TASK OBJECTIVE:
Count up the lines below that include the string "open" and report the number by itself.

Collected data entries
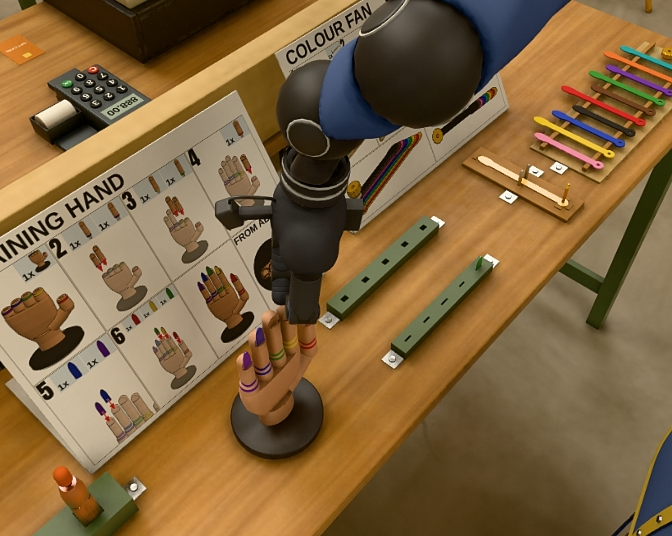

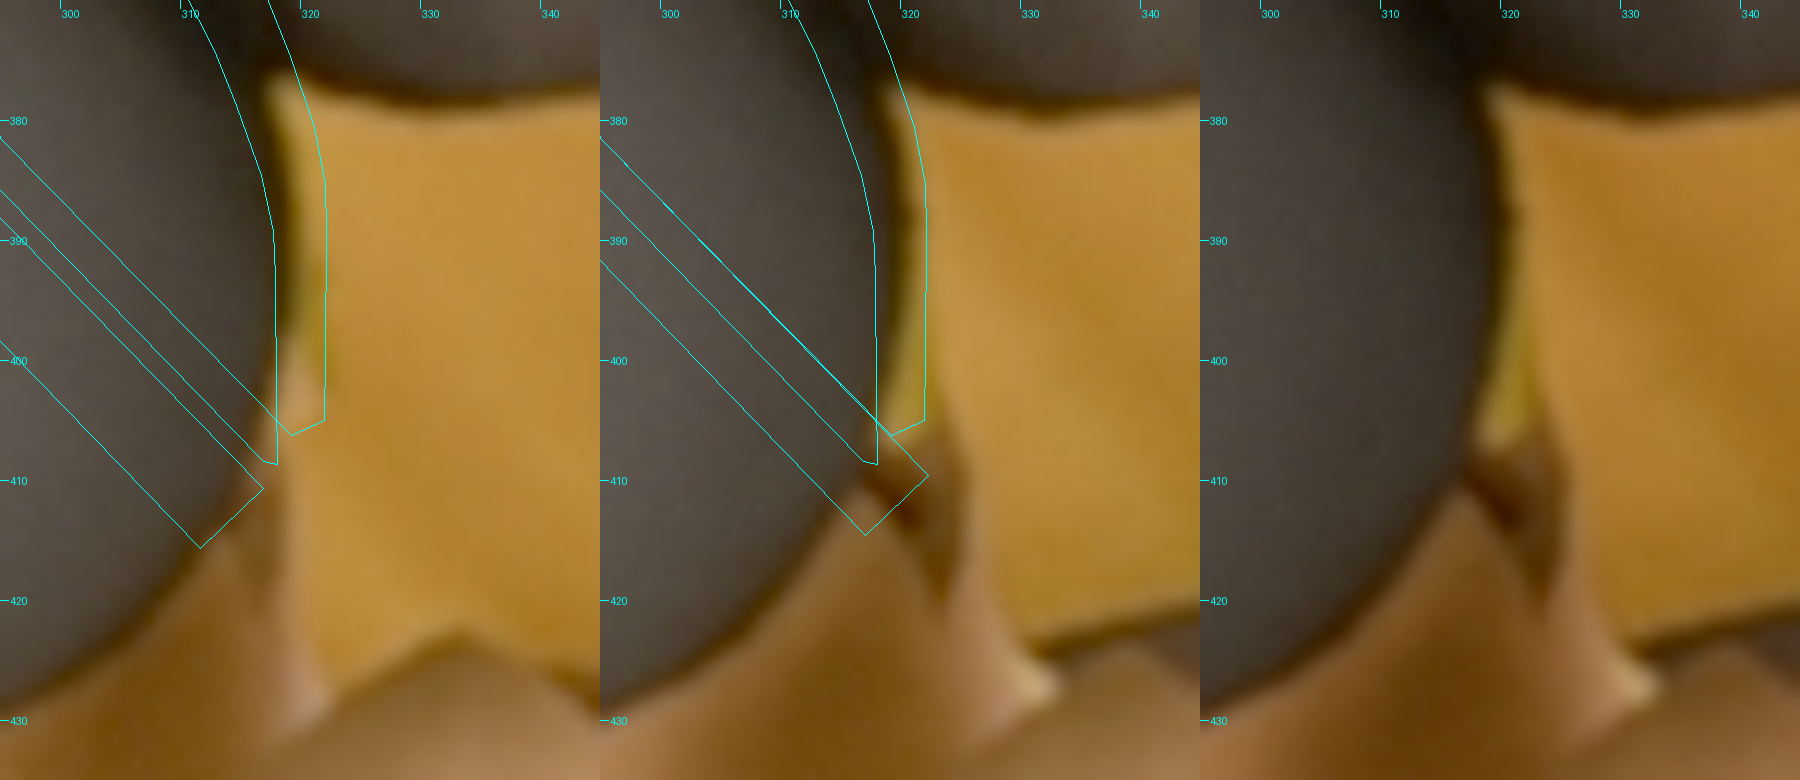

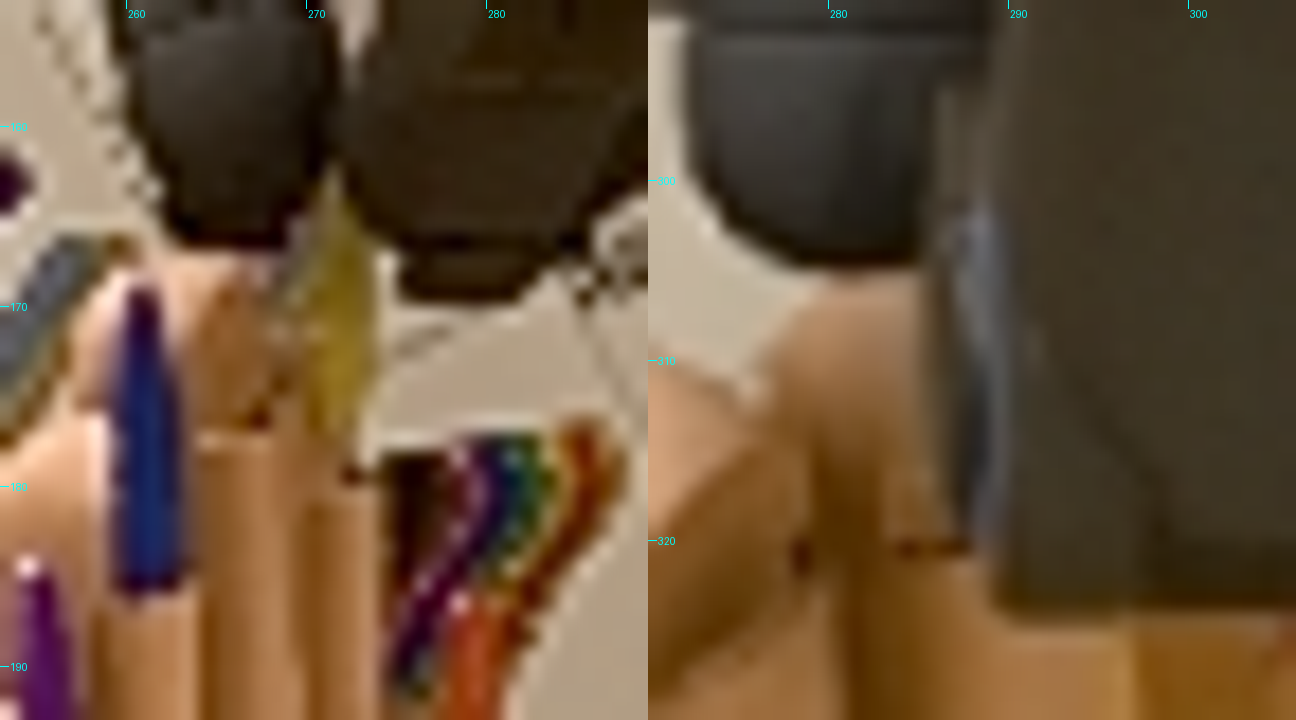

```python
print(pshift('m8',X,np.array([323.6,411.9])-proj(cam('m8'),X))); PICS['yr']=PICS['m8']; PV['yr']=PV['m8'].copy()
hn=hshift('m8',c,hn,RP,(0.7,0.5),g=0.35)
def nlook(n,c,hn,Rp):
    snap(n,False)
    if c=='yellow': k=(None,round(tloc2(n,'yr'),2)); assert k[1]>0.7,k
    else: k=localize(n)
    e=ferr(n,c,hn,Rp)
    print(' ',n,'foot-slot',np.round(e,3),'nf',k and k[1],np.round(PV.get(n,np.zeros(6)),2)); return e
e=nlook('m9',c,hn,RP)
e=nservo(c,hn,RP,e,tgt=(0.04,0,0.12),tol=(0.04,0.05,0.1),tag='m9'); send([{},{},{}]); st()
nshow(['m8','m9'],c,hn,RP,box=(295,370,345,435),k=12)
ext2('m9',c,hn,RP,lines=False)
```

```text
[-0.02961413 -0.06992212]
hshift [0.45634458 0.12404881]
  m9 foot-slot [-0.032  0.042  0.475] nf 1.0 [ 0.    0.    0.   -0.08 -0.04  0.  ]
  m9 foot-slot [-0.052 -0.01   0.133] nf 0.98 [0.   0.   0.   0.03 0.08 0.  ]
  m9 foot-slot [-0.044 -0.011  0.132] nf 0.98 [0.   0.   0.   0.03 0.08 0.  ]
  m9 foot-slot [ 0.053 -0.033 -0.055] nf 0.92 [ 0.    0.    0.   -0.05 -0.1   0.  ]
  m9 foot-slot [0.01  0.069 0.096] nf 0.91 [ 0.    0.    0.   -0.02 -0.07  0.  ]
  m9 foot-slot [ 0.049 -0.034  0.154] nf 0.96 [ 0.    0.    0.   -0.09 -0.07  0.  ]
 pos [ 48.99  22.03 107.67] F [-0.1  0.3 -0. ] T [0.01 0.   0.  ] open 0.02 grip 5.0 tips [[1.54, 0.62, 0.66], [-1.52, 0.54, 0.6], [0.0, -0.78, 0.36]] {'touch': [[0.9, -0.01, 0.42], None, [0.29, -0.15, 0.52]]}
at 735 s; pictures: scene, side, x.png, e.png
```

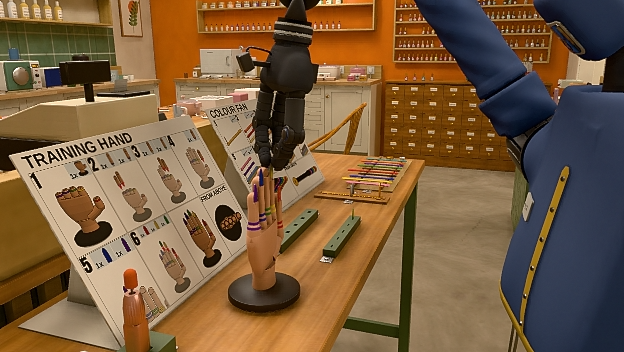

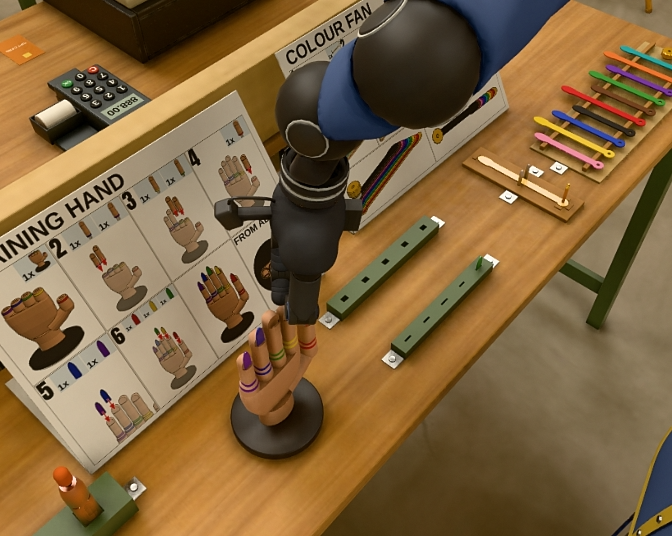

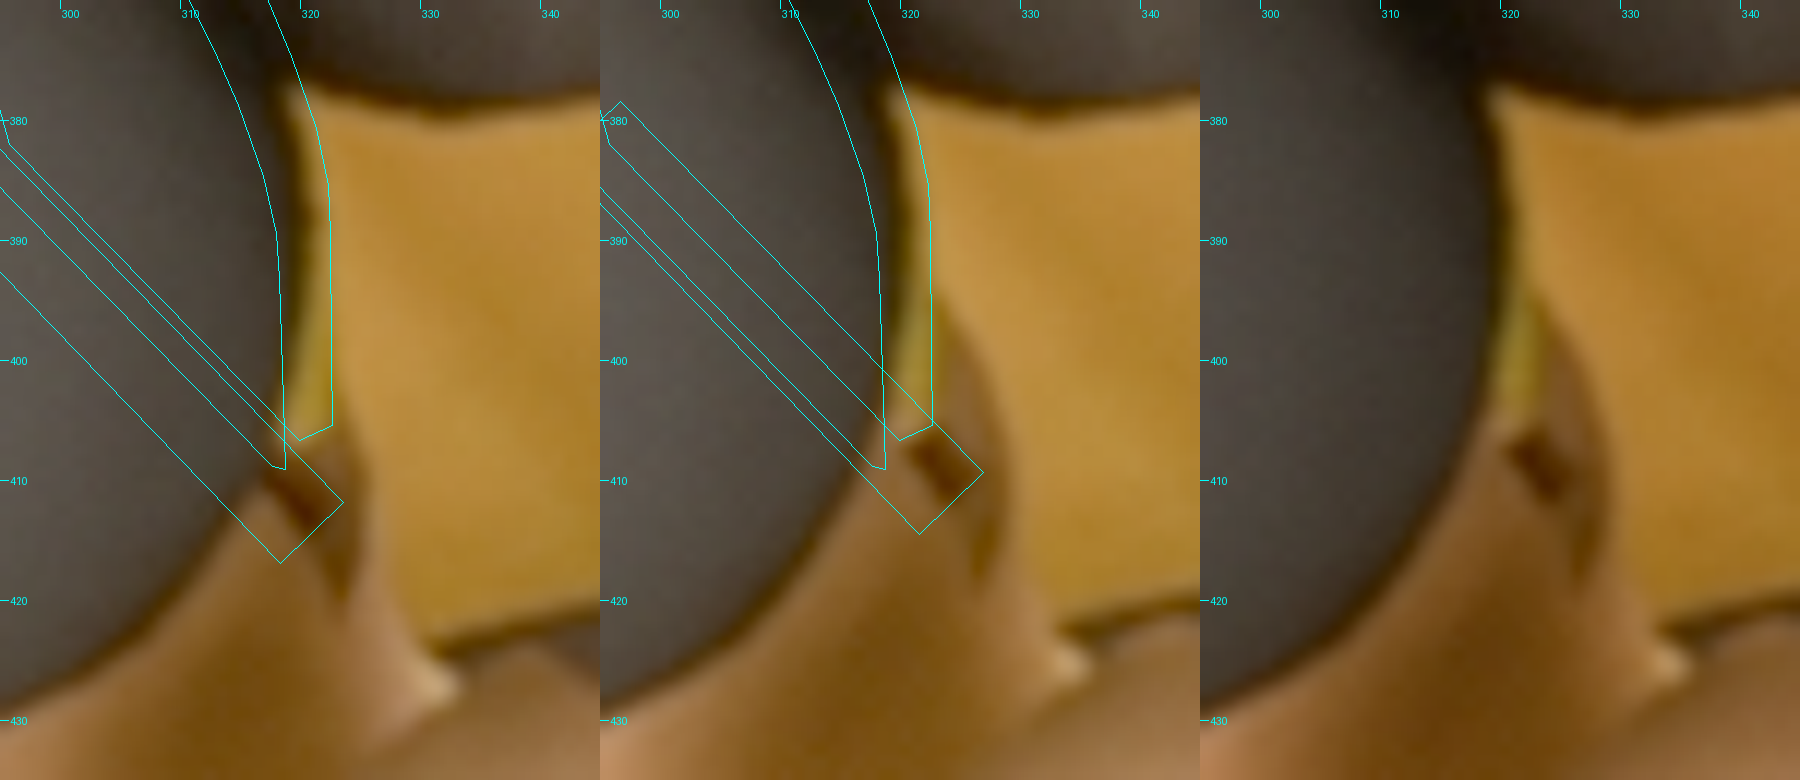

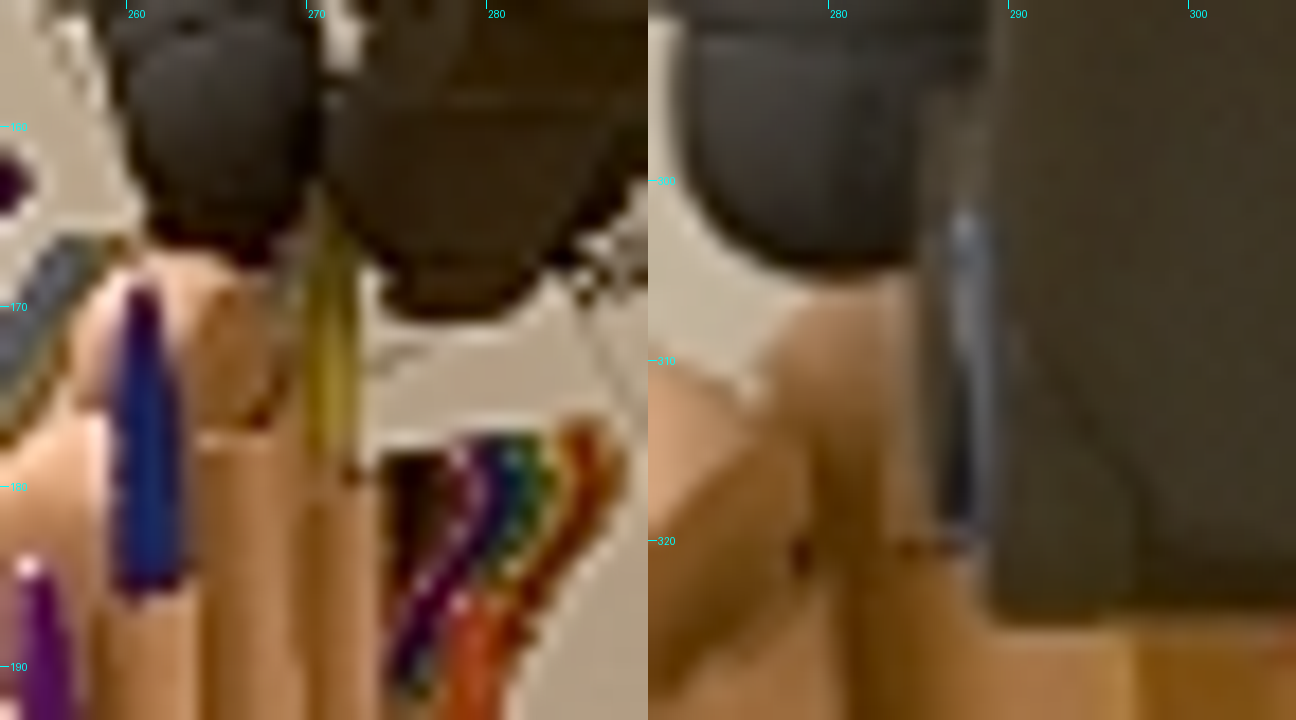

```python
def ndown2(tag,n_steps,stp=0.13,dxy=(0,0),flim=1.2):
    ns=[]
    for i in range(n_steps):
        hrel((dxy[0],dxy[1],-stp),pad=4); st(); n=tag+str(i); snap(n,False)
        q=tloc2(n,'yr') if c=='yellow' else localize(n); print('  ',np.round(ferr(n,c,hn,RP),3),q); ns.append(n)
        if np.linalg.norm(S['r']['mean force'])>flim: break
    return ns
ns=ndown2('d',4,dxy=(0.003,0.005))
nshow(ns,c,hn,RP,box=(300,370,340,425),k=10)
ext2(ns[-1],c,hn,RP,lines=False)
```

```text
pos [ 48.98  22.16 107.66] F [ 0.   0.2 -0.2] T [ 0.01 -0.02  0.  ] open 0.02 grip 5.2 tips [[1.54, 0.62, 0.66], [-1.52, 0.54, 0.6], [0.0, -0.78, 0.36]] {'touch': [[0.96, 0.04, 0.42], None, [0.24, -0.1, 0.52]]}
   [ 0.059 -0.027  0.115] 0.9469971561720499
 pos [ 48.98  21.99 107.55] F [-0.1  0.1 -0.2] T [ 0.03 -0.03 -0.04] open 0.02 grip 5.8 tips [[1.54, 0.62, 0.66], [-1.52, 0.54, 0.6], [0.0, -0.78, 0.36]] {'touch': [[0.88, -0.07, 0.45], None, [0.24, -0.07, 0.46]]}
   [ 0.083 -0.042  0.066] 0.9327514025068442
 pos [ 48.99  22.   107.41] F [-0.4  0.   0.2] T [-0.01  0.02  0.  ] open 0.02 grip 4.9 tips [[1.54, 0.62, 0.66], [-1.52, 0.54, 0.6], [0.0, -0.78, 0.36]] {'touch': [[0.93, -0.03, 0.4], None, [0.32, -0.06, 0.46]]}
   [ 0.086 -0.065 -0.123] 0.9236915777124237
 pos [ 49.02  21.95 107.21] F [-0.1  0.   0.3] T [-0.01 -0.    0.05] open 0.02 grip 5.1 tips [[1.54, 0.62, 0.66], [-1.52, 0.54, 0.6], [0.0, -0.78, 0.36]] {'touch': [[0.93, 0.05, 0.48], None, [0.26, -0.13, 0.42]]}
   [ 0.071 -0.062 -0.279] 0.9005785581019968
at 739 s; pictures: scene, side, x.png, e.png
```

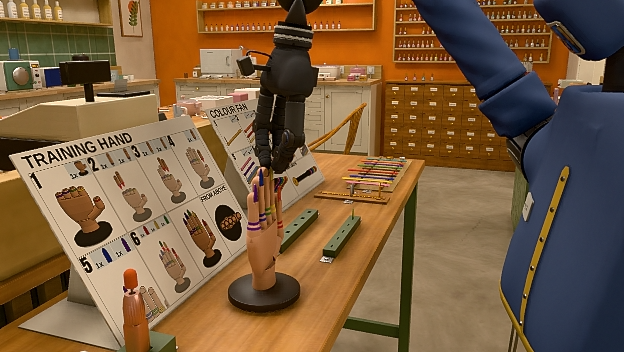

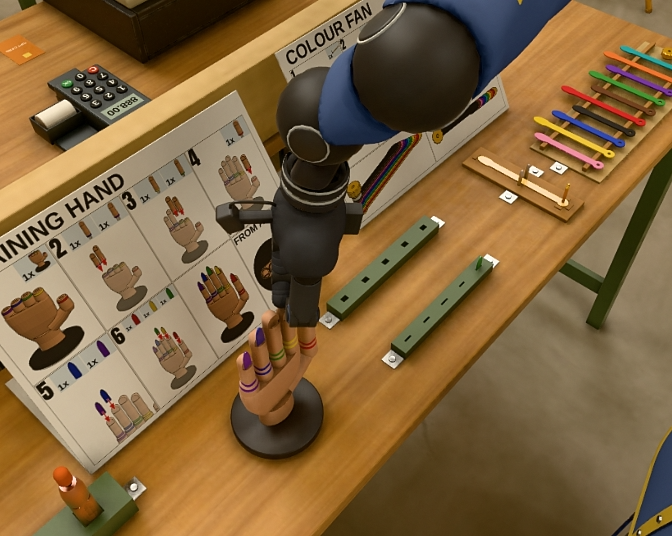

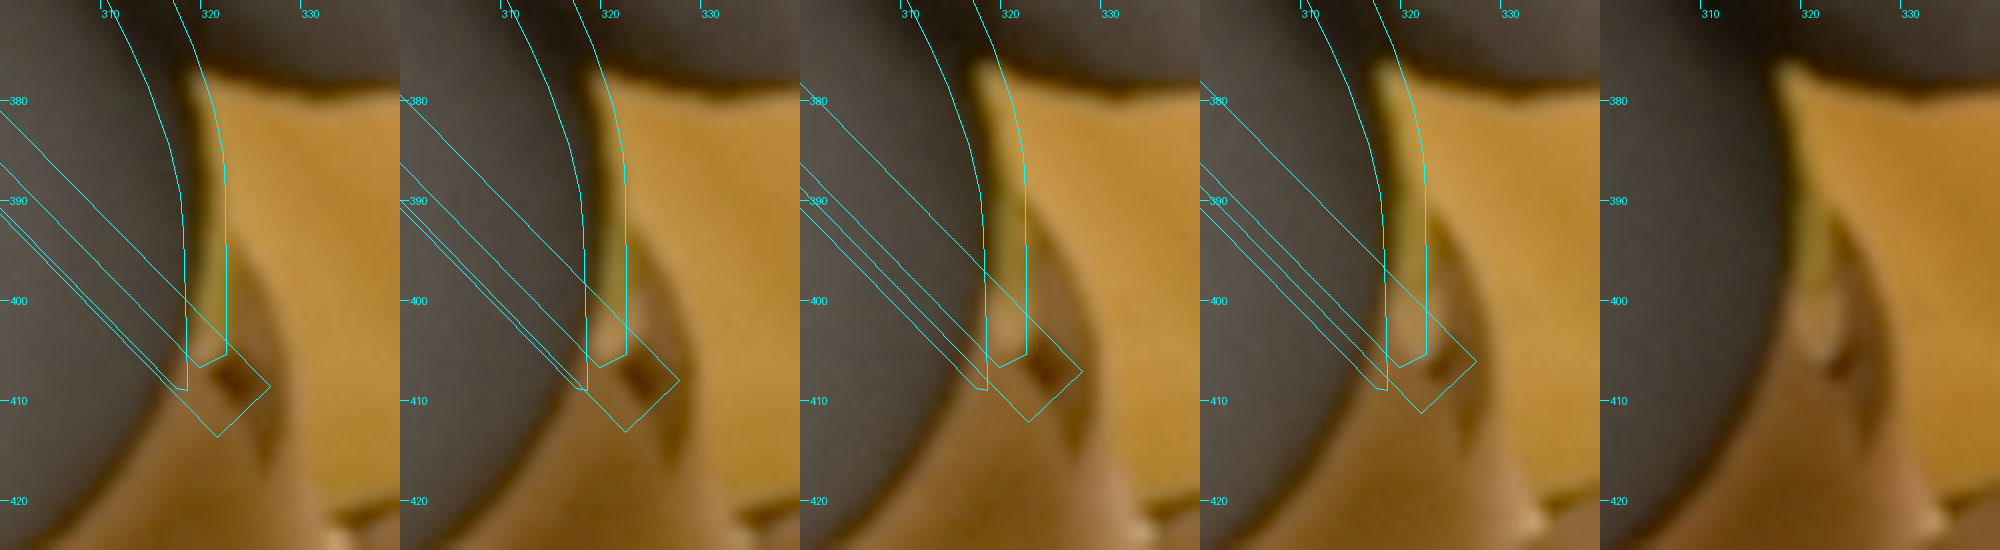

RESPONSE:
5